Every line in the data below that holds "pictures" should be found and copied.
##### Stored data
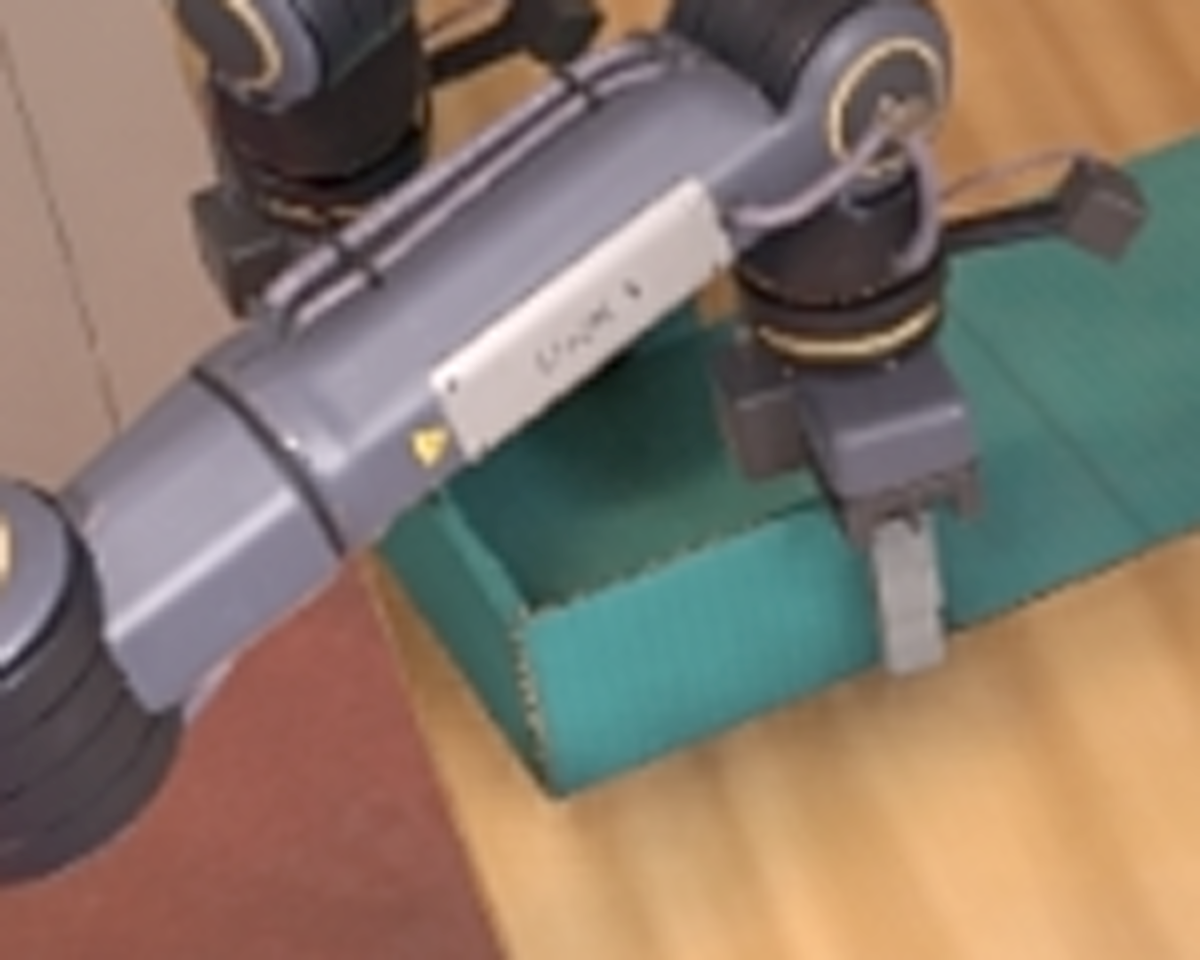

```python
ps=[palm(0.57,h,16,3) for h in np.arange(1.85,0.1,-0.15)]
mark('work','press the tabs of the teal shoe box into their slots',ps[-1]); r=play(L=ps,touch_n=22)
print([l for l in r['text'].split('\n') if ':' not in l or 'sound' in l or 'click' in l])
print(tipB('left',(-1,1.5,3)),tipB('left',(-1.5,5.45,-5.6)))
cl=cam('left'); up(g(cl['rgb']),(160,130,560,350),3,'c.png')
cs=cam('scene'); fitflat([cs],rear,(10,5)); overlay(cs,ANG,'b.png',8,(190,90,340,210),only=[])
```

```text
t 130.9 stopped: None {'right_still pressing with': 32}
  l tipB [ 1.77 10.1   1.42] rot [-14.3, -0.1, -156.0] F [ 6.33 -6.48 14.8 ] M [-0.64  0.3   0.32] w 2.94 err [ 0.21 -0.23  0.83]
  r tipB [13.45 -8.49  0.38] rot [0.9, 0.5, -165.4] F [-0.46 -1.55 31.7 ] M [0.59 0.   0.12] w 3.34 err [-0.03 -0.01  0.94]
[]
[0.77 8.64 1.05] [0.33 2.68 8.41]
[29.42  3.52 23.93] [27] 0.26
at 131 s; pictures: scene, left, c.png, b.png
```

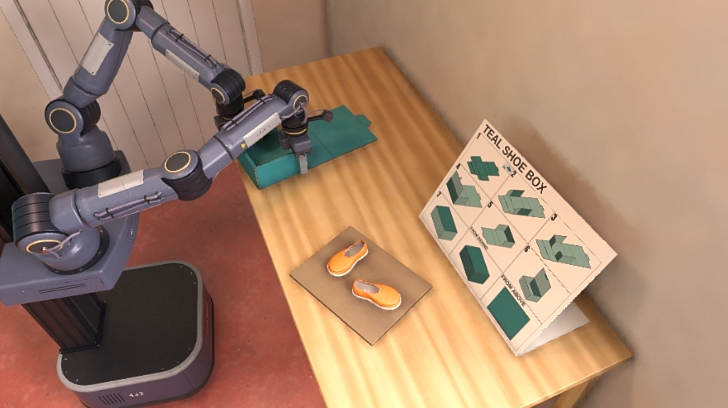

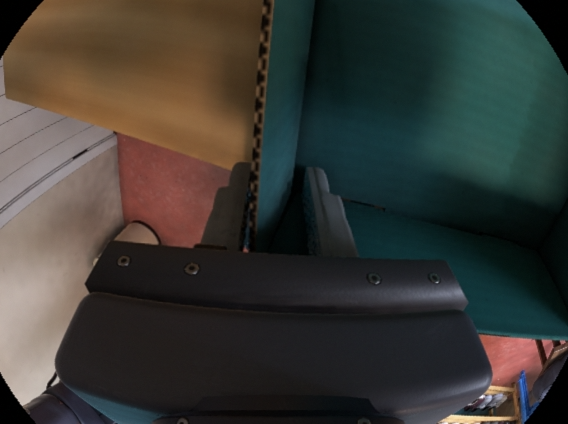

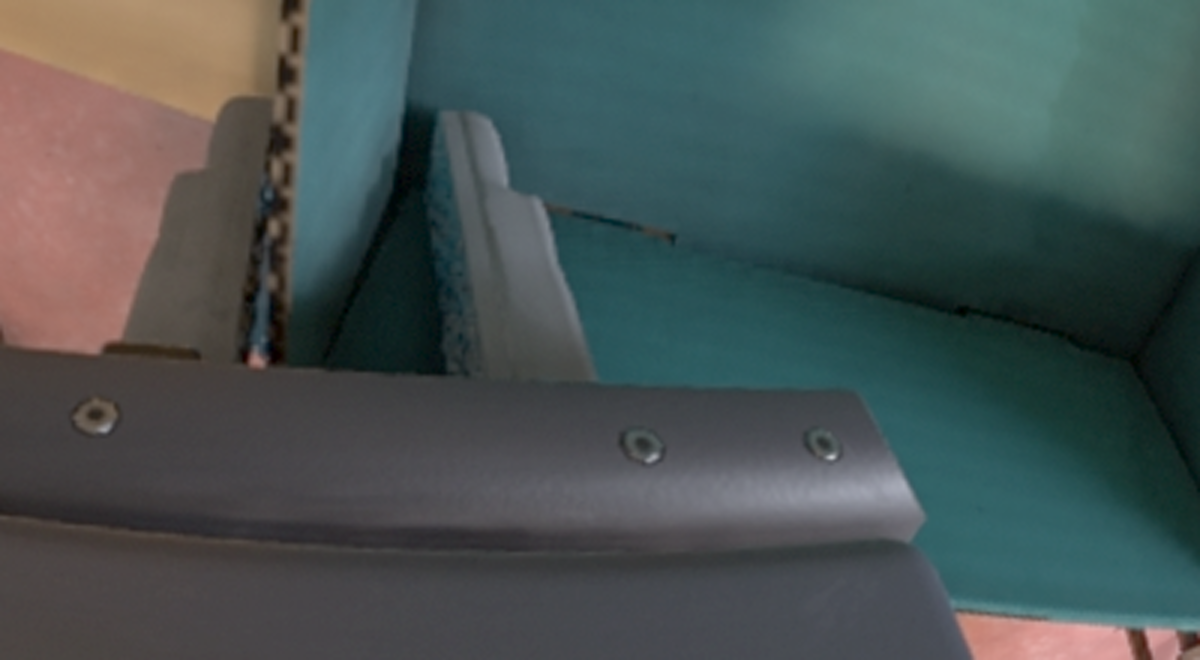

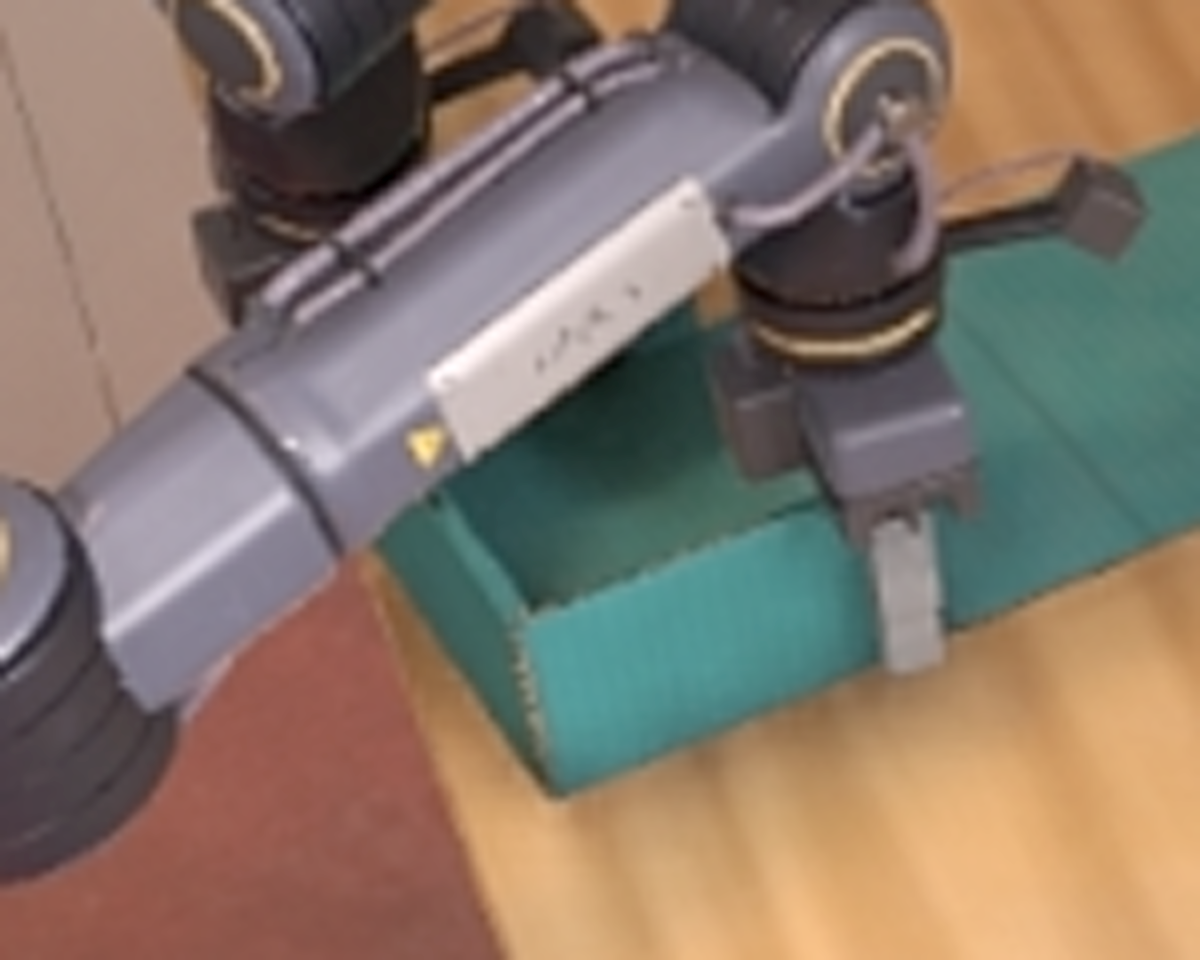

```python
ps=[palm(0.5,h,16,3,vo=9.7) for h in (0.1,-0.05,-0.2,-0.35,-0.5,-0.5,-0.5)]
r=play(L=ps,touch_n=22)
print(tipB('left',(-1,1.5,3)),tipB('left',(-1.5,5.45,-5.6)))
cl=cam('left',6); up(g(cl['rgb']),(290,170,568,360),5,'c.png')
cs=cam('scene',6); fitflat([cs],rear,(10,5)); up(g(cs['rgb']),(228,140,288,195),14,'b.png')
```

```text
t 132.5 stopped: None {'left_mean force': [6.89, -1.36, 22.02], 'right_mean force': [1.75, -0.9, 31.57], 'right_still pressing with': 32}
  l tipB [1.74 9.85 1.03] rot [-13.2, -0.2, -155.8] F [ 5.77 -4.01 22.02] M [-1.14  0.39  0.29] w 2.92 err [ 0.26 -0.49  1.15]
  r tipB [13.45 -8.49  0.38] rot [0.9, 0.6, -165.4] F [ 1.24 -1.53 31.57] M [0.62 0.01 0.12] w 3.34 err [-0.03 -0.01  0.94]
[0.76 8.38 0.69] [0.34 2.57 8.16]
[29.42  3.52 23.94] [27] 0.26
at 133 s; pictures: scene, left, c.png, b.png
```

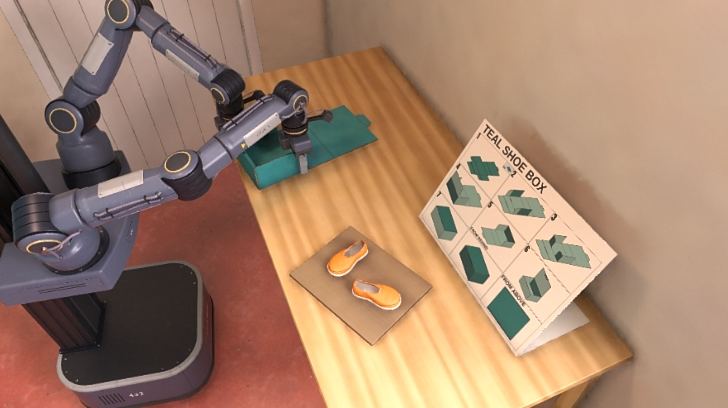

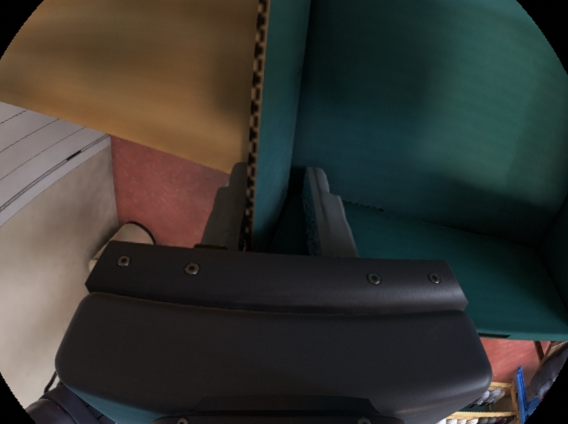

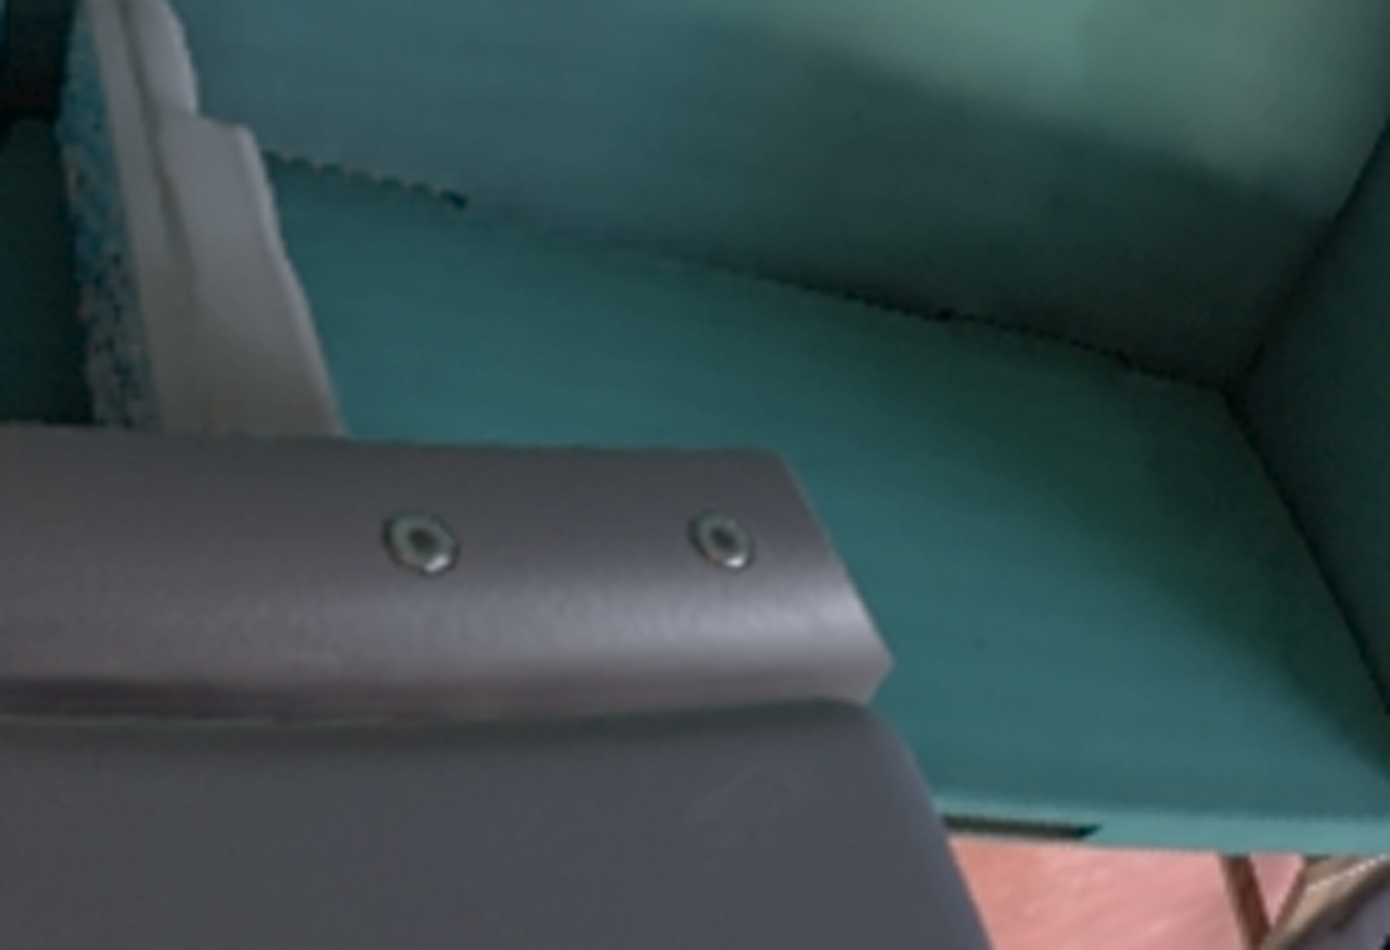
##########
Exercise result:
at 131 s; pictures: scene, left, c.png, b.png
at 133 s; pictures: scene, left, c.png, b.png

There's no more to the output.